Who shoots pellets anymore? Those of us that shoot inlines these days use Blackhorn209. Shoot the entire can without ever having to clean/swab the bore.
As for excessive force to load an inline, You should try my Hawken with a .575" patched ball in order to get an idea what excessive force is!
Some modern day traditional barrels still use soft steel. Modern inline barrels normally are cut from the same barrel stock that company uses for their modern centerfire barrels. CVA for example does this. I've put a handful of thousands of rounds through a couple of those guns a couple years ago, barrels still look like new.

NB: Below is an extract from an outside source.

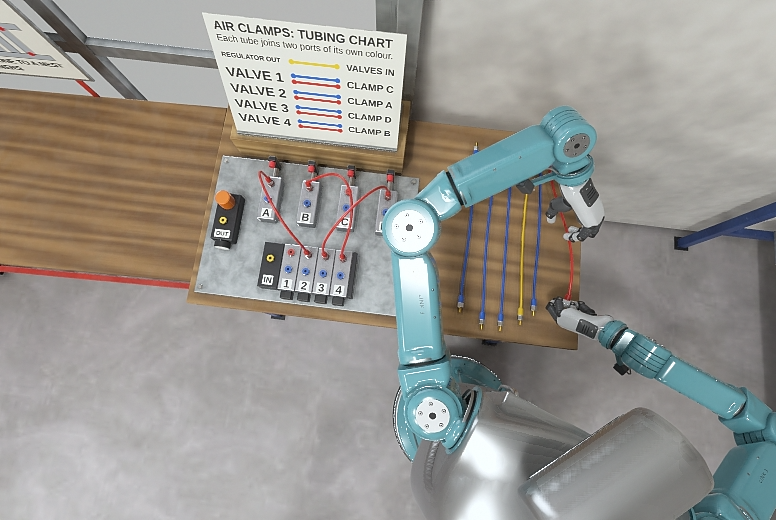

As for hard reloading on an inline, the same can be said for a traditional rifle. A modern inline gets whats called a Crud ring when using powders like T7, its the HOT primer that causes this hard crusty build up, not plastic from a sabot like some try to pawn it off as. Using a "cooler" primer like a 410 shotgun uses, normally sold as Winchester 777 or CCI Inline MZL primers, this crud ring is greatly reduced to the point where the shooter, depending on his load set up, can reload up to 5 -6 shots before swabbing the bore free of fouling is needed.
Now getting to the traditional guns, my personal rifles develop a reverse crud ring, this one is the first 4" of the muzzle rather than at the breech end of my inlines. #11 cap for some reason just gives me pure heck at the muzzle with all powders I shoot.
Best thing I ever did to my 58 Hawken was use Dynatek Bore Coat in the bore. The clean up with goex is simply amazing, 2-3 swabbing patches on the range and its CLEAN. The powder residue on the patch once dry is a light gray color, not nasty black. Powder fouling inside the bore was greatly reduced which allows me to shoot my regular hunting patches lube with TOW mink oil and not have to look for a hammer to get the ball down the tube.